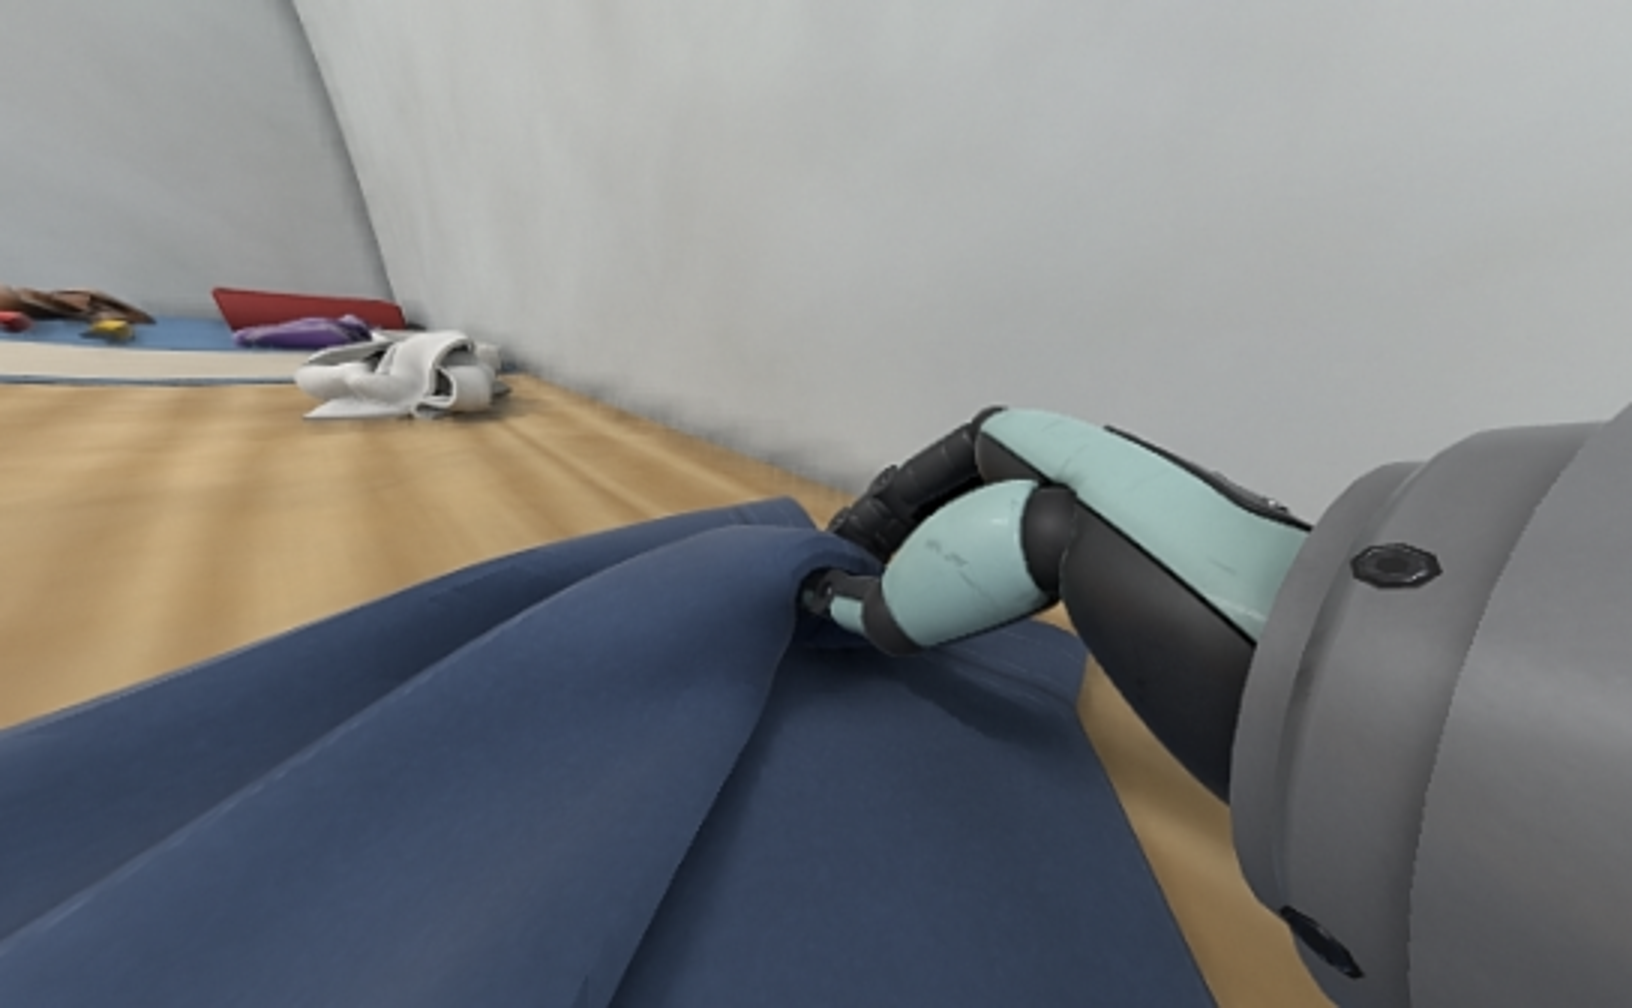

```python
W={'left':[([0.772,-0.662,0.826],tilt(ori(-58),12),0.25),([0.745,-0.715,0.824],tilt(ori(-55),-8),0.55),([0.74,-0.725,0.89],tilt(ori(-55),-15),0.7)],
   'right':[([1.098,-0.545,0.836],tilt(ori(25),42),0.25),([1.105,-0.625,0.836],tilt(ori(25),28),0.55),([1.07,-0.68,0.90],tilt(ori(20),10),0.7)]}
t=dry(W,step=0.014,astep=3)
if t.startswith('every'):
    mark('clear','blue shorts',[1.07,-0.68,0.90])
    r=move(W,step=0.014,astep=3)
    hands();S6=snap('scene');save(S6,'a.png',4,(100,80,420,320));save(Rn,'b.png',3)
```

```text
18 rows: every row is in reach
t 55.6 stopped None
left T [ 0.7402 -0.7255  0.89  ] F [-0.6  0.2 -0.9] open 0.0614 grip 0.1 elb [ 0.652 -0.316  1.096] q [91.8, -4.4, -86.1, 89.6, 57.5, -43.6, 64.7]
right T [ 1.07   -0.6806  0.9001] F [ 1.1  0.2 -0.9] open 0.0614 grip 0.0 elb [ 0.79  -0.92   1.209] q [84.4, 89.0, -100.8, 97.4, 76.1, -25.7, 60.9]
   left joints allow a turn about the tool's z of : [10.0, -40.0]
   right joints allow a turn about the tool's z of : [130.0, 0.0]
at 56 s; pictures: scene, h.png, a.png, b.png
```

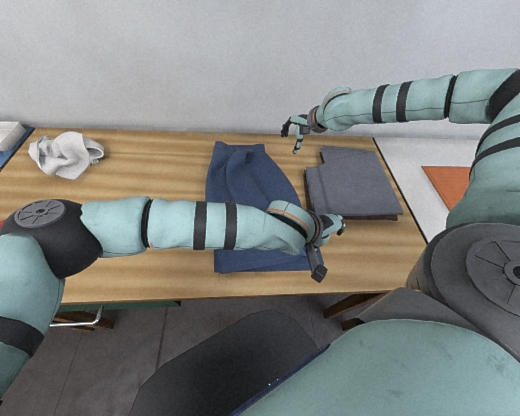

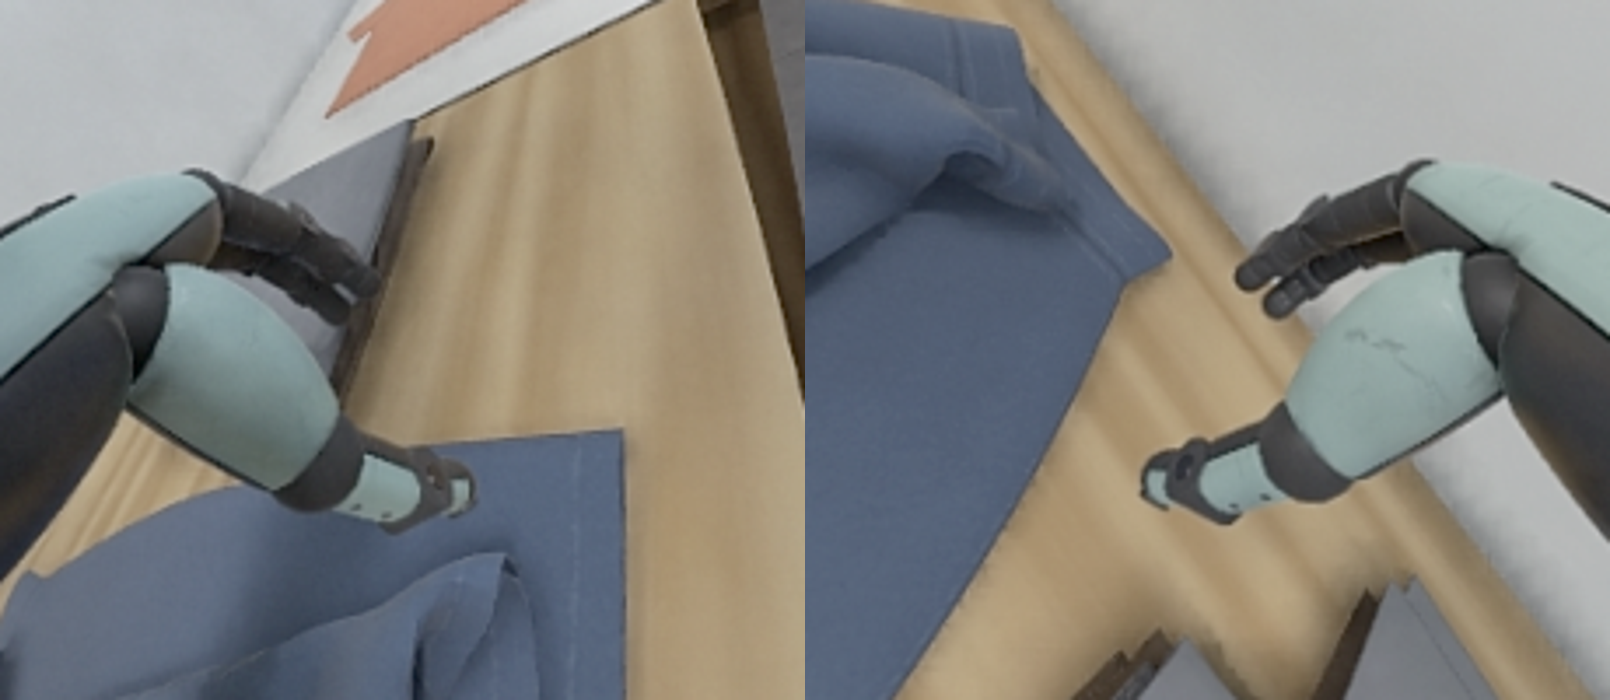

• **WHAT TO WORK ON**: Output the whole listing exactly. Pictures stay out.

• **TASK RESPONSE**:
```python
W={'left':[([0.772,-0.662,0.826],tilt(ori(-58),12),0.25),([0.745,-0.715,0.824],tilt(ori(-55),-8),0.55),([0.74,-0.725,0.89],tilt(ori(-55),-15),0.7)],
   'right':[([1.098,-0.545,0.836],tilt(ori(25),42),0.25),([1.105,-0.625,0.836],tilt(ori(25),28),0.55),([1.07,-0.68,0.90],tilt(ori(20),10),0.7)]}
t=dry(W,step=0.014,astep=3)
if t.startswith('every'):
    mark('clear','blue shorts',[1.07,-0.68,0.90])
    r=move(W,step=0.014,astep=3)
    hands();S6=snap('scene');save(S6,'a.png',4,(100,80,420,320));save(Rn,'b.png',3)
```

```text
18 rows: every row is in reach
t 55.6 stopped None
left T [ 0.7402 -0.7255  0.89  ] F [-0.6  0.2 -0.9] open 0.0614 grip 0.1 elb [ 0.652 -0.316  1.096] q [91.8, -4.4, -86.1, 89.6, 57.5, -43.6, 64.7]
right T [ 1.07   -0.6806  0.9001] F [ 1.1  0.2 -0.9] open 0.0614 grip 0.0 elb [ 0.79  -0.92   1.209] q [84.4, 89.0, -100.8, 97.4, 76.1, -25.7, 60.9]
   left joints allow a turn about the tool's z of : [10.0, -40.0]
   right joints allow a turn about the tool's z of : [130.0, 0.0]
at 56 s; pictures: scene, h.png, a.png, b.png
```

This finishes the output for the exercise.